Giles memoir a surprise success


The appetite among sports books fans for more tales of Leeds United shows no sign of being satisfied.

At least six notable additions to the biggest single-club genre after Manchester United appeared during 2010.  The failure of Anthony Clavane’s excellent Promised Land, a superb personal history of the Elland Road club, to make the William Hill prize contenders suggested the appeal of the subject might be in decline but the chart of the year’s best-sellers contradicts that theory.

Trailing behind only Kenny Dalglish’s latest memoirs and Patrick Barclay’s biography of Sir Alex Ferguson is the life story of the former Leeds midfield supremo, Johnny Giles.

Giles, of course, was the lynchpin of the Don Revie team that continues to divide opinion and which by doing so has kept interest alive for so long.  The little Irishman who partnered Billy Bremner in the ‘engine room’ of the Leeds team at its peak himself has had to live with two reputations, remembered by some as one of the finest midfield orchestrators the game has seen but by others as the cynical on-field agent for Revie’s desire to win at all costs, a footballer who would wreck an opponent’s ankle ligaments as readily as he would hit a pinpoint 50-yard pass.

John Giles: A Football Man - My Autobiography is an attempt to set the record straight, at least in terms of how he sees himself.  It is written with honesty, not pretending that the darker side of his game is entirely a myth but pointing out that Revie’s Leeds team evolved at a time when every successful club had its enforcers, from Ron Harris at Chelsea and Jimmy Gabriel at Everton to Arsenal’s Peter Storey.
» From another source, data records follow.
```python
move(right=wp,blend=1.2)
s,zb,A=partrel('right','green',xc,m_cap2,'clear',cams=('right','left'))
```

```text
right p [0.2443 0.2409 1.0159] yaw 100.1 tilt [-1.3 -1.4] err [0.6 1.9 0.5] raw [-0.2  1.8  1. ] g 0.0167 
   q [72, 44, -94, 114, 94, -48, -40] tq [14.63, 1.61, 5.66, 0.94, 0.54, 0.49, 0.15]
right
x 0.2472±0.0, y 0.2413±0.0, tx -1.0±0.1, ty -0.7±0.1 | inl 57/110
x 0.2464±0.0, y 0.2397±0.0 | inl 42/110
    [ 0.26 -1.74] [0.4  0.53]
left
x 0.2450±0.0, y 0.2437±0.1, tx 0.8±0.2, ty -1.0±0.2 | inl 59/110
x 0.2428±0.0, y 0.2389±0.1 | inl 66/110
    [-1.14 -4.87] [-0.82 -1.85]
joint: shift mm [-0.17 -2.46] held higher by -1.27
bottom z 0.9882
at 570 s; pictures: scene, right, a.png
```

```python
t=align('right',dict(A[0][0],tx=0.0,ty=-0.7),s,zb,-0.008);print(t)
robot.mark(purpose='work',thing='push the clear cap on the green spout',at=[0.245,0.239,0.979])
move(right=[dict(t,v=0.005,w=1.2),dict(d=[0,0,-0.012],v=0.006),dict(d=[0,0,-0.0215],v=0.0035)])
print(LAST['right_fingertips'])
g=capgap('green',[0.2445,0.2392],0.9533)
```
So much has been written about the Revie era that much of the ground Giles covers is familiar but his recollections are relevant as coming right from the heart of the story. He is particularly strong on the Brian Clough episode, railing against at the fictionalised account of Clough’s 44 days as manager that brought so much kudos to novelist David Peace but revealing a certain sympathy for Clough’s insecurity.